The redirect should only happen if a 404 is hit firsts, so the module should never prevent existing pages from being accessed.
WilliamP - Apr 08, 2021 8:25
Hi Tomas,

Thanks for taking the time to respond to my comment. We are using the "Auto wire up" approach. I do in fact see the redirect appearing in the admin UI (with the wildcard flag set to true, as is the default in the package code logic).

Apparently the problem is on our end then, seeing as you cannot reproduce it. I'll take another look at how we've implemented the RedirectKeeper and RedirectService classes to see if we may have broken something somewhere.
Tomas Hensrud Gulla - Apr 08, 2021 9:24
Please let me know if you figure it out, no matter where the problem is :-)
WilliamP - Apr 19, 2021 9:40
Hi Tomas,

We just revisited this and it turns out the issue with child pages no longer being able to be reached (on the new parent URLSegment) after their parent changing its URLSegment had to do with browser cache for multiple redirects which were the result of changing the URLSegment multiple times.

However, there is still an issue with visiting child pages with the old URLSegment of their parent resulting in redirects to the parent (with new URLSegment).

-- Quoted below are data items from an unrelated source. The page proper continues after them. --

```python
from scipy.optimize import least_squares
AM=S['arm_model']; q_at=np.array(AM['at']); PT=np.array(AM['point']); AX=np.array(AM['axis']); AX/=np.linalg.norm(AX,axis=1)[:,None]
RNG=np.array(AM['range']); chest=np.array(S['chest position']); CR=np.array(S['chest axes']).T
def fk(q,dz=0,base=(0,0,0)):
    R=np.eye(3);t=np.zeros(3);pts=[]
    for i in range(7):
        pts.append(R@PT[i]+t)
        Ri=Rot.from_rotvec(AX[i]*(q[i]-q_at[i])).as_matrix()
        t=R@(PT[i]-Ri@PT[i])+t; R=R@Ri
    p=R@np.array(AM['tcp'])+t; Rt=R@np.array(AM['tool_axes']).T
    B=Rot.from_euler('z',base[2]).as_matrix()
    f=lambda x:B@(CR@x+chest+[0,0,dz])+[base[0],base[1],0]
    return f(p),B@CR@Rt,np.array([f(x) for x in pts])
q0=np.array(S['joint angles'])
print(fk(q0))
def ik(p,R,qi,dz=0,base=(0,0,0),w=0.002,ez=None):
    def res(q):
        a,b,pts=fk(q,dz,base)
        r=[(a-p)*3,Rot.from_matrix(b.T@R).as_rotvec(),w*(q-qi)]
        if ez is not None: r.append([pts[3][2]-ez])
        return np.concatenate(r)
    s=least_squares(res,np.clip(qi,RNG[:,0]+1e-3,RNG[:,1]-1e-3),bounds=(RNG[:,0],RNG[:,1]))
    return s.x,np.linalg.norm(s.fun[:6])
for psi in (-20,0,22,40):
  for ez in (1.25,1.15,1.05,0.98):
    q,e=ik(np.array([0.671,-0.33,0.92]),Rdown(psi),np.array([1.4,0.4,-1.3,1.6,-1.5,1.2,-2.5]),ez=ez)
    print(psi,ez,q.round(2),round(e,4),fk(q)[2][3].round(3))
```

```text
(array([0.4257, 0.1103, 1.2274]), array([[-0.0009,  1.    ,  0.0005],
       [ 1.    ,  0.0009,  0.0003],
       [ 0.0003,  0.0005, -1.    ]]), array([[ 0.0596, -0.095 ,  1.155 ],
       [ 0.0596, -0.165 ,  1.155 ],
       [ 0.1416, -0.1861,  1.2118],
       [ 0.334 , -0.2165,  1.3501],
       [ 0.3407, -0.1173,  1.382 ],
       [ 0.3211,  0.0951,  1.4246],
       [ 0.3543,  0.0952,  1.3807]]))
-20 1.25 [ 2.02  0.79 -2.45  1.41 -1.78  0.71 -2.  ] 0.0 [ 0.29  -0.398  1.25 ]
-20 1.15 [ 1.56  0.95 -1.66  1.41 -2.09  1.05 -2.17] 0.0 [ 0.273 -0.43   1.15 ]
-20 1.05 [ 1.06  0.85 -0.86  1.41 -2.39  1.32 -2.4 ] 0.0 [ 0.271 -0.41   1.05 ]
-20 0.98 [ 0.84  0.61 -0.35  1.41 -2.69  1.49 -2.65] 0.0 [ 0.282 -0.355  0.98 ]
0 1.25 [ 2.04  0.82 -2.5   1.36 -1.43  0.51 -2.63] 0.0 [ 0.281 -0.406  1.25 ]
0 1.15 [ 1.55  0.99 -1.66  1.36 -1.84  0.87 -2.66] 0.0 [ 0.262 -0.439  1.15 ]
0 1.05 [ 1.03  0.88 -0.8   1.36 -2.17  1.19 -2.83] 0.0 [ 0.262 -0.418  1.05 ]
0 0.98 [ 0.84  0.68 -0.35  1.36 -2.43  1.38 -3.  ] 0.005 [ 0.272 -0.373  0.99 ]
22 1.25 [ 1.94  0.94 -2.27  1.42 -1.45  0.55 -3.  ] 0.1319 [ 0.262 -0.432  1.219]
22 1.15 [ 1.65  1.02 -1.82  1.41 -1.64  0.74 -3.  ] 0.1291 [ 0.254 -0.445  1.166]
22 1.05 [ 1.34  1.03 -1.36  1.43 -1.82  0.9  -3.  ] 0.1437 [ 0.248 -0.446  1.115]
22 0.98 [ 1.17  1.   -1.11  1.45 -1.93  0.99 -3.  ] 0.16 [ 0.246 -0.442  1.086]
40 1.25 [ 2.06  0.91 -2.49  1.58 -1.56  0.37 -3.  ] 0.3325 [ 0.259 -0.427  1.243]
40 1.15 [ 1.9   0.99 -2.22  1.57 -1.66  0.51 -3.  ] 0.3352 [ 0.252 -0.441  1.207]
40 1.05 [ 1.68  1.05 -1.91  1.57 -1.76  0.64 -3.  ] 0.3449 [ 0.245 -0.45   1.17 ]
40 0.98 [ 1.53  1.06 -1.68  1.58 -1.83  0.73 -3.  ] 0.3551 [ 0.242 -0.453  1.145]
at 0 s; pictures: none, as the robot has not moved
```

Is this something that you are able to reproduce?

To elaborate, I mean this:

1. Change /global/solutions/tent-systems/ to /global/solutions/tent-systems-changed/
2. Visiting /global/solutions/tent-systems/ now redirects to /global/solutions/tent-systems-changed/
3. Visiting /global/solutions/tent-systems-changed/a-child-page/ works.
4. Visiting /global/solutions/tent-systems/a-child-page redirects to /global/solutions/tent-systems-changed/.

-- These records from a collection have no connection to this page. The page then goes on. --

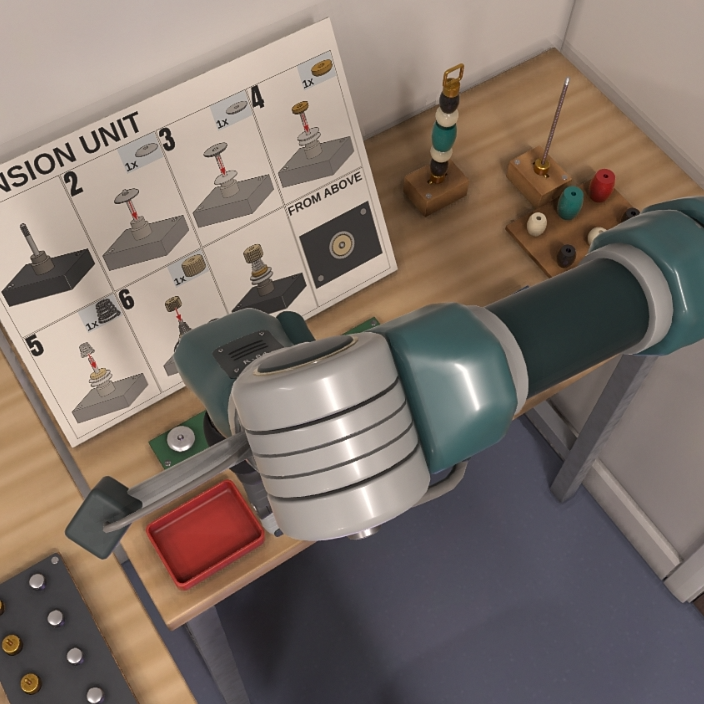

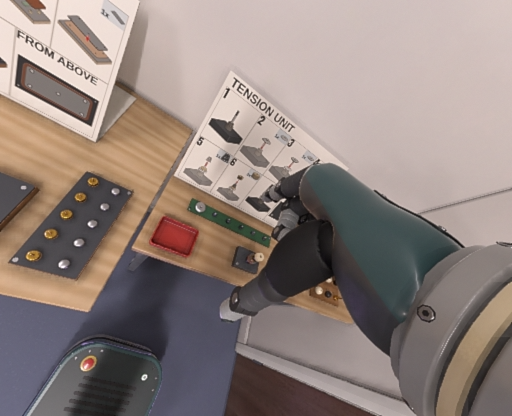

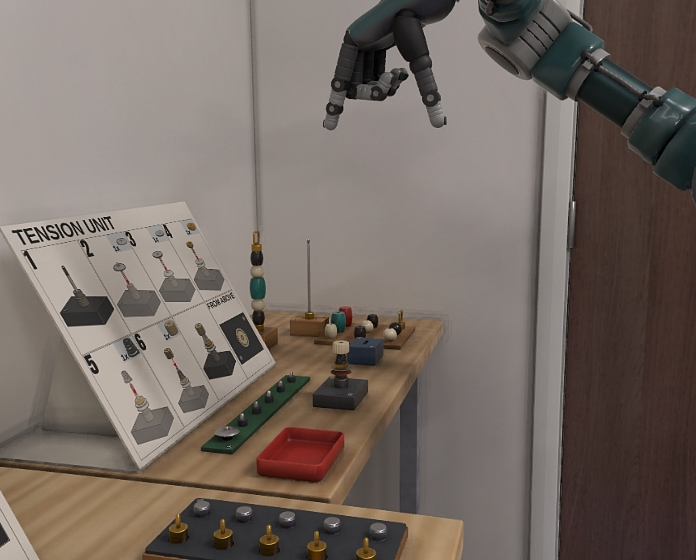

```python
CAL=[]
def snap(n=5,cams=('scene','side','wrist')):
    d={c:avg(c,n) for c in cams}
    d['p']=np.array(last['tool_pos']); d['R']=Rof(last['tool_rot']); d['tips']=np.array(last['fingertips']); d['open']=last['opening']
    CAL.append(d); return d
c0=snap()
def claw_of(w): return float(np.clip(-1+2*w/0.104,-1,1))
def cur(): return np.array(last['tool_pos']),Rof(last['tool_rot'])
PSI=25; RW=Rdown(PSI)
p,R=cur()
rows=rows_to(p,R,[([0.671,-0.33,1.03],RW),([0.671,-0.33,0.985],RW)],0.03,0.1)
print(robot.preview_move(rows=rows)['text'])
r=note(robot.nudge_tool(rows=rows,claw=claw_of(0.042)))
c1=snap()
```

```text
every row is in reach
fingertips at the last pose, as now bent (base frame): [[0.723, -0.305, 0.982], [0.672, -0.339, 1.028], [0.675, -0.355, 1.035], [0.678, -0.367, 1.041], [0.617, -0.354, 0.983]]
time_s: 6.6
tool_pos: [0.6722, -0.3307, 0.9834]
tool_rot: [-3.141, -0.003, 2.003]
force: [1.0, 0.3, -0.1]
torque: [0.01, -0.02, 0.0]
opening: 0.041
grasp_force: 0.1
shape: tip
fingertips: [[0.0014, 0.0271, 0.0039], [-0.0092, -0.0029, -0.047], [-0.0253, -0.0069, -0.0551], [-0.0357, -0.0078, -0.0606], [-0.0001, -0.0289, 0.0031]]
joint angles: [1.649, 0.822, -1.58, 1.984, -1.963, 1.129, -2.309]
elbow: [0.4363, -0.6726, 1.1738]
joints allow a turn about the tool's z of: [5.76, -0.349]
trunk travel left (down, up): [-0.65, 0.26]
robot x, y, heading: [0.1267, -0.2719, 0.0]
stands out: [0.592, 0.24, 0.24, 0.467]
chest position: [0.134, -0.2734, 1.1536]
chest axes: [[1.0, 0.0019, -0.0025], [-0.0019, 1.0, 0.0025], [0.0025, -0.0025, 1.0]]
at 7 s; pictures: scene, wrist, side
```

The issue is 4), as if external links point to any of the potentially hundred pages underneath /global/solutions/tent-systems/ (the old URLSegment), all those child URLs will result in a redirect to the new URLSegment of the parent (tent-systems-changed).

If this is just how it works, I feel the quickest solution would be to add a recursive check for child redirects but that feels a bit much honestly.
Tomas Hensrud Gulla - Apr 19, 2021 9:43
Yes, the redirect to parent is because of the wildcard redirect.

To fix the issue, you must:
- not add wildcard redirect
- add redirect for all descendants
Vote:
 

Thomas,
is this module available to editors or is it something you can restrict access to? 

I forgot to mention that client wants to change URL segment to match the page name within the ContentPublishing event. That entails following problem: editors who do not have access to admin or in this case redirect manager would need to notify admin of that change implying that admin now gets up to 200 requests per day to maintain 'broken' URLs.

I believe that having a content ref in url (either as an trailing param or as leading param before the acctual page name) would solve this demand.

#245628
Dec 16, 2020 12:50
Vote:
 

You could control access to the module GUI. Redirects can be added automatically when the URLsegments changes, you do not need to add redirects manuallu.

You can of course also solve this by adding the content id to the url. I have seen it done successfully.